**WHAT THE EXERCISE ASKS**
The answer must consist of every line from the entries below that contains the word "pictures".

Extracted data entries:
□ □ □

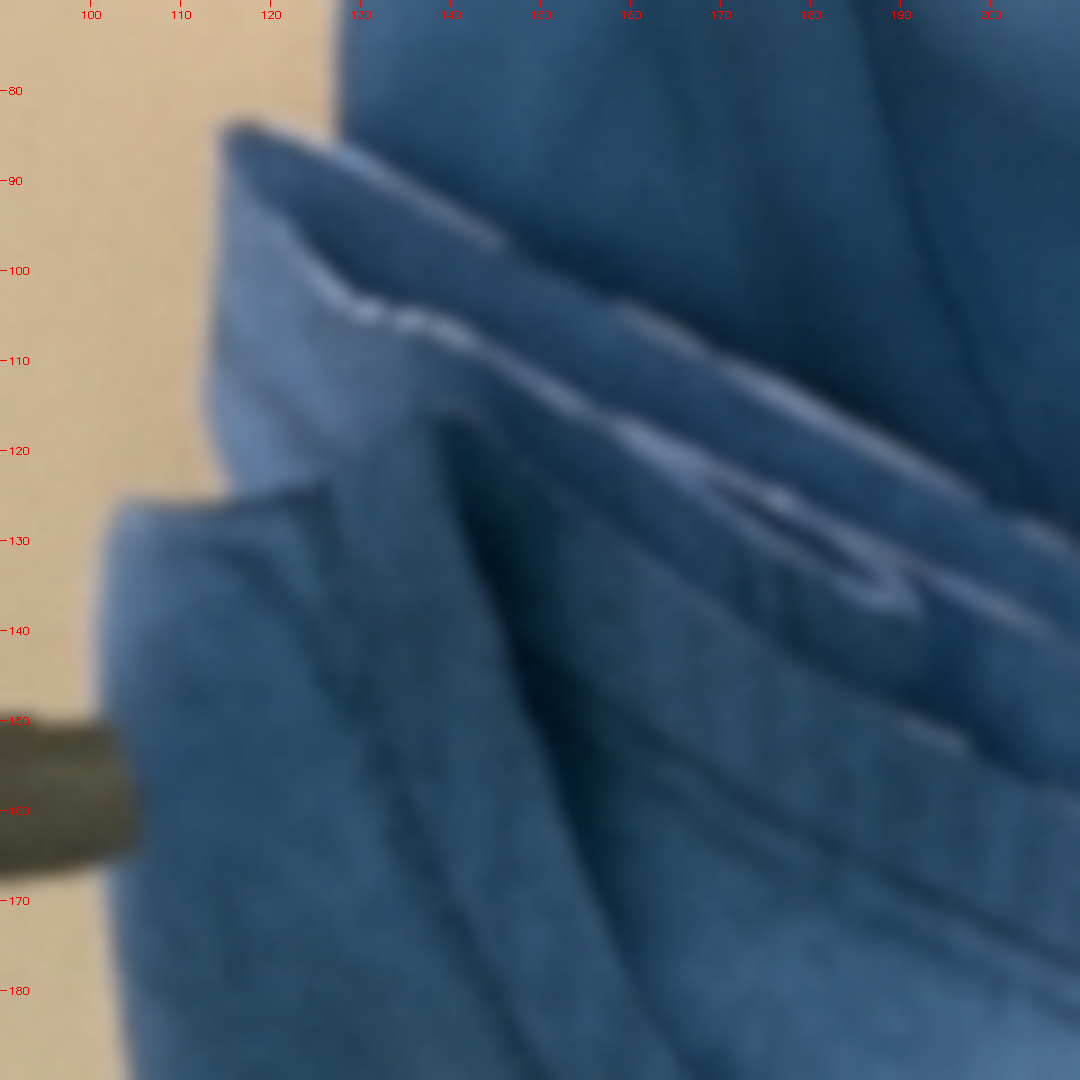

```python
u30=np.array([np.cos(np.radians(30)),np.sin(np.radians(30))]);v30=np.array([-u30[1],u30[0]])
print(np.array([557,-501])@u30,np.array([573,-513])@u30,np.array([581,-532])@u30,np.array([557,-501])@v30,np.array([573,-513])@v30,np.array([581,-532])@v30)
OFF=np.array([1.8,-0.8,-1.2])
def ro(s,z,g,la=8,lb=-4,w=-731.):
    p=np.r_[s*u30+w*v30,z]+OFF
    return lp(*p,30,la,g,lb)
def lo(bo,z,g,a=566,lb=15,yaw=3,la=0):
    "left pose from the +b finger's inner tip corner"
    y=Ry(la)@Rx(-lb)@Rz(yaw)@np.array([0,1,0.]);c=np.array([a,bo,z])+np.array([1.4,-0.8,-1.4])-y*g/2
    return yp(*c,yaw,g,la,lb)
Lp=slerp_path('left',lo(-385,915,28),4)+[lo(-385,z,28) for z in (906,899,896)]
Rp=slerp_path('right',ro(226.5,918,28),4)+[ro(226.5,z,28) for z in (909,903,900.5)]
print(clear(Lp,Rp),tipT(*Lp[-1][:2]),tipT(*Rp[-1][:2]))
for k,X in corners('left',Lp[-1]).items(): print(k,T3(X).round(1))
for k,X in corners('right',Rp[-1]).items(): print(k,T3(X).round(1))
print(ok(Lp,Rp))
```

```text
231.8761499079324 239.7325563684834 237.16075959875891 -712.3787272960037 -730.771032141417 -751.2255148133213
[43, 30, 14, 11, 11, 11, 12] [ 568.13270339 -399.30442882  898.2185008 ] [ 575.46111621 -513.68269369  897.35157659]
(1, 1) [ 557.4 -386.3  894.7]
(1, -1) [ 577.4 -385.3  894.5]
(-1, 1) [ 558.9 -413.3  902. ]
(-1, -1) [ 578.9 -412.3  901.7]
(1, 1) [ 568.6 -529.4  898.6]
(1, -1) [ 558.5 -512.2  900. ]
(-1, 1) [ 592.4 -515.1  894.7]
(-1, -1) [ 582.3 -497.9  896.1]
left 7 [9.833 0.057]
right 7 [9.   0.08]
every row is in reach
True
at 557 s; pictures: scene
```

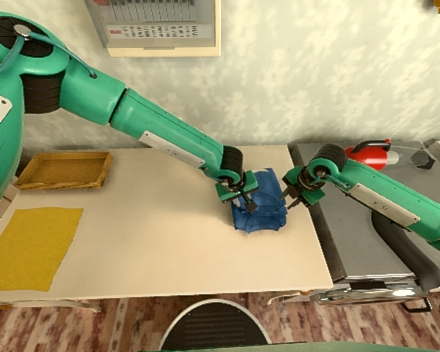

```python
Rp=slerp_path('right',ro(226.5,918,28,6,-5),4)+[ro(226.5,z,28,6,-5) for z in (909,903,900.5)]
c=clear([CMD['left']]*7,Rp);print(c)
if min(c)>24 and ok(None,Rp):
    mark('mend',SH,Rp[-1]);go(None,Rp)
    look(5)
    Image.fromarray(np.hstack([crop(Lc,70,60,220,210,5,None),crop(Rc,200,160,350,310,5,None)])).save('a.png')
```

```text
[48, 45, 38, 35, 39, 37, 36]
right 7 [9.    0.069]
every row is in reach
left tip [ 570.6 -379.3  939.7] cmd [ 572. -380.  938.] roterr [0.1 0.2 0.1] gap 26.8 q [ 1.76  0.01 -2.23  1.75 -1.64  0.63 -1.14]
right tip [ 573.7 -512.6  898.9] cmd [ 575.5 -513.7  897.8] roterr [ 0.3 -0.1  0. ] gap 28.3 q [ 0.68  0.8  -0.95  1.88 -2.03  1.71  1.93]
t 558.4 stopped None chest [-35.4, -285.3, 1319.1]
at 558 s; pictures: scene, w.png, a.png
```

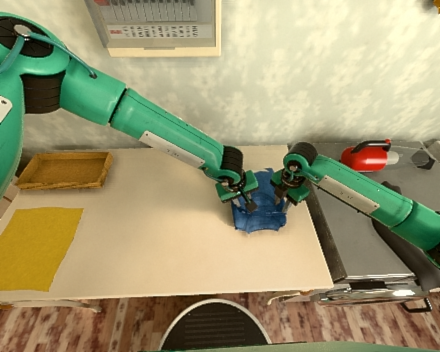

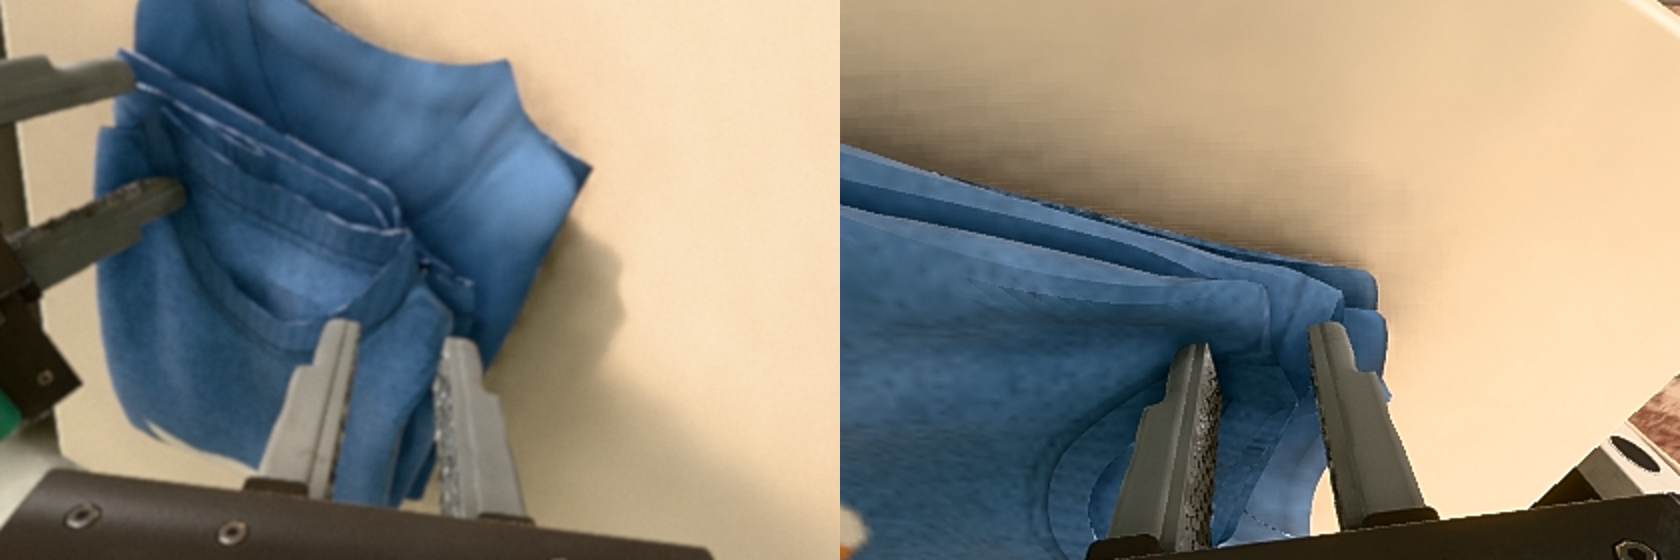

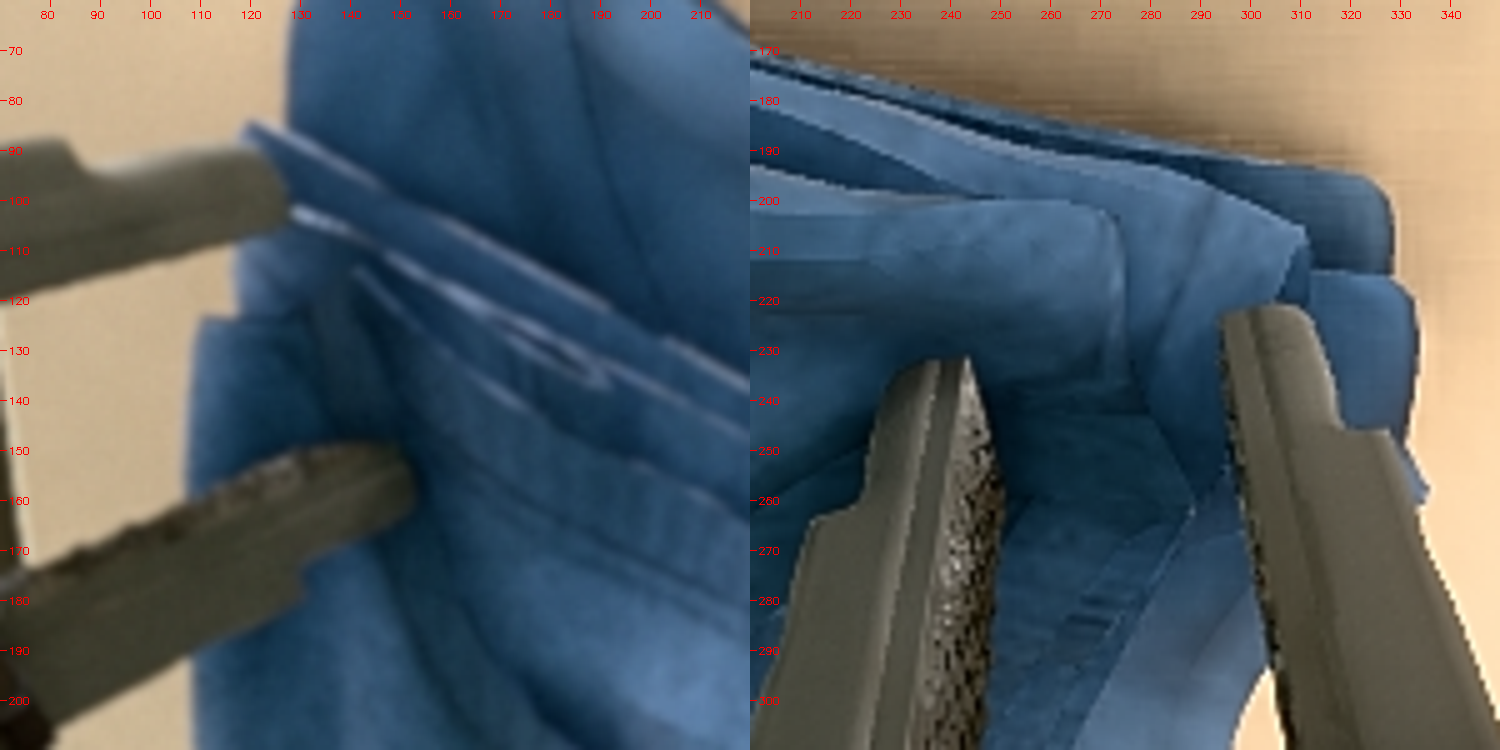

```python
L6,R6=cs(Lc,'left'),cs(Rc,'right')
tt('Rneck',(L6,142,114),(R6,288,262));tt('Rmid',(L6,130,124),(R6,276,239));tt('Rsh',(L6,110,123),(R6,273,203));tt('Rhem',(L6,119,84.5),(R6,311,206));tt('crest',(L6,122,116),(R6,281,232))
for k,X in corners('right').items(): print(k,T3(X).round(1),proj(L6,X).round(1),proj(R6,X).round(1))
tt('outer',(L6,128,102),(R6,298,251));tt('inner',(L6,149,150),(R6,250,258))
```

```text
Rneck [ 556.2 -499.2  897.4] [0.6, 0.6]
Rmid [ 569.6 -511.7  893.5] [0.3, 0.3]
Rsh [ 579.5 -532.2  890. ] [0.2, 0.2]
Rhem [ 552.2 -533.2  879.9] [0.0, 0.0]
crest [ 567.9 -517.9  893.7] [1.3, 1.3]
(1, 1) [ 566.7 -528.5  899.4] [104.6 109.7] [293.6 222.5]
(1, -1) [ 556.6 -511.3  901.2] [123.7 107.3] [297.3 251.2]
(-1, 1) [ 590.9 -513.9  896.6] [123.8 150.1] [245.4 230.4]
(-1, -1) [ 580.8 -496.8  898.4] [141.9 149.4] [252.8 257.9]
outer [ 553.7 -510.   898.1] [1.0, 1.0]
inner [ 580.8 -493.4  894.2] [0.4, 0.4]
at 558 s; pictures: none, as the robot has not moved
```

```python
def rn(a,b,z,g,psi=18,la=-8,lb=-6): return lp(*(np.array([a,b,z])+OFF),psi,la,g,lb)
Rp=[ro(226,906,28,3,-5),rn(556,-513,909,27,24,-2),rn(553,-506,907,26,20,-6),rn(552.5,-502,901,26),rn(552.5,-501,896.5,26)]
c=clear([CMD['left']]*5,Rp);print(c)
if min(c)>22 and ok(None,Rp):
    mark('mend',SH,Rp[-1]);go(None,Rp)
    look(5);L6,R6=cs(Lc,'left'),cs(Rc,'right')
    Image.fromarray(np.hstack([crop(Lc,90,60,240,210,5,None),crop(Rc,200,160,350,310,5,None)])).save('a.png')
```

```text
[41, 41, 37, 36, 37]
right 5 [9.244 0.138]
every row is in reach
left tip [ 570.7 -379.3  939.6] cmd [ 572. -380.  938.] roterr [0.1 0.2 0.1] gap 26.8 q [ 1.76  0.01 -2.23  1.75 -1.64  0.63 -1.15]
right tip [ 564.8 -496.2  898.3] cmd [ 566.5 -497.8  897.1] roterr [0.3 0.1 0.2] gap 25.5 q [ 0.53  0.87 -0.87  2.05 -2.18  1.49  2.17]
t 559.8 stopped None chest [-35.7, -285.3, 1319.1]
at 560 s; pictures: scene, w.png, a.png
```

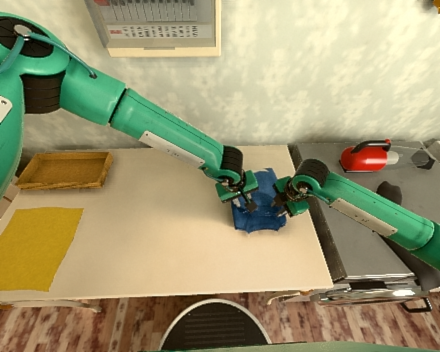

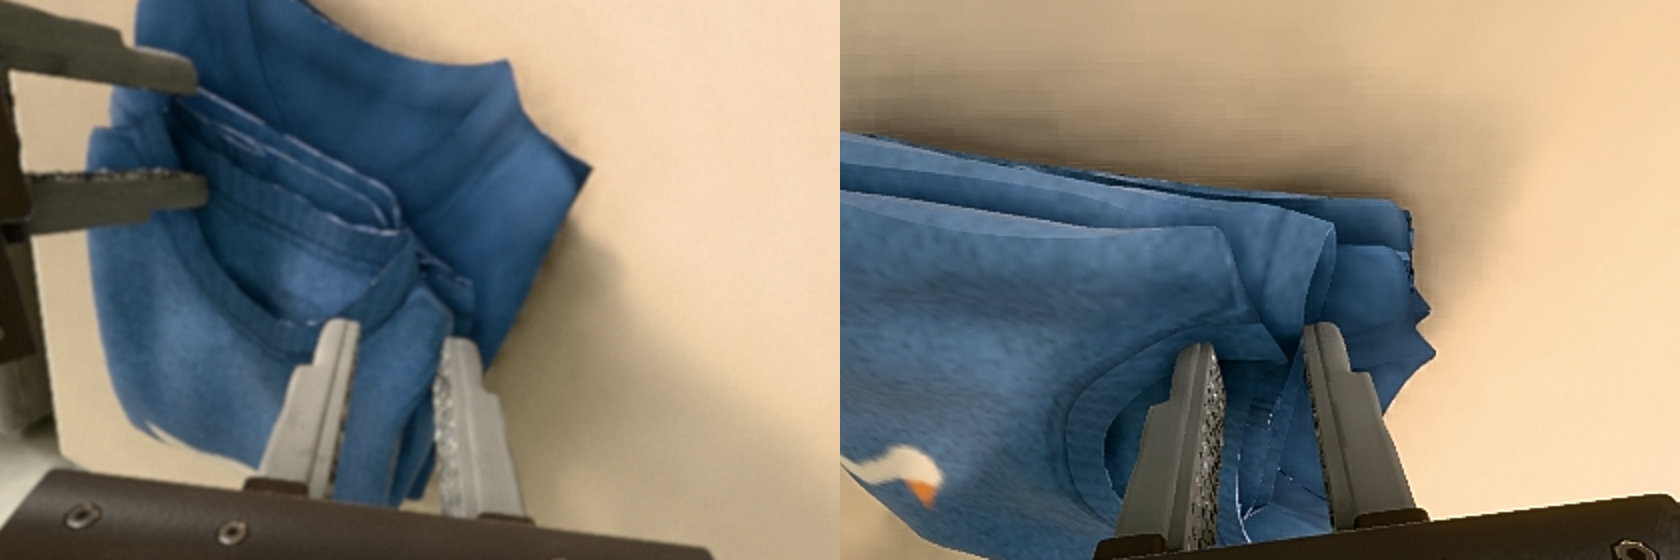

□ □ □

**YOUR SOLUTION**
at 557 s; pictures: scene
at 558 s; pictures: scene, w.png, a.png
at 558 s; pictures: none, as the robot has not moved
at 560 s; pictures: scene, w.png, a.png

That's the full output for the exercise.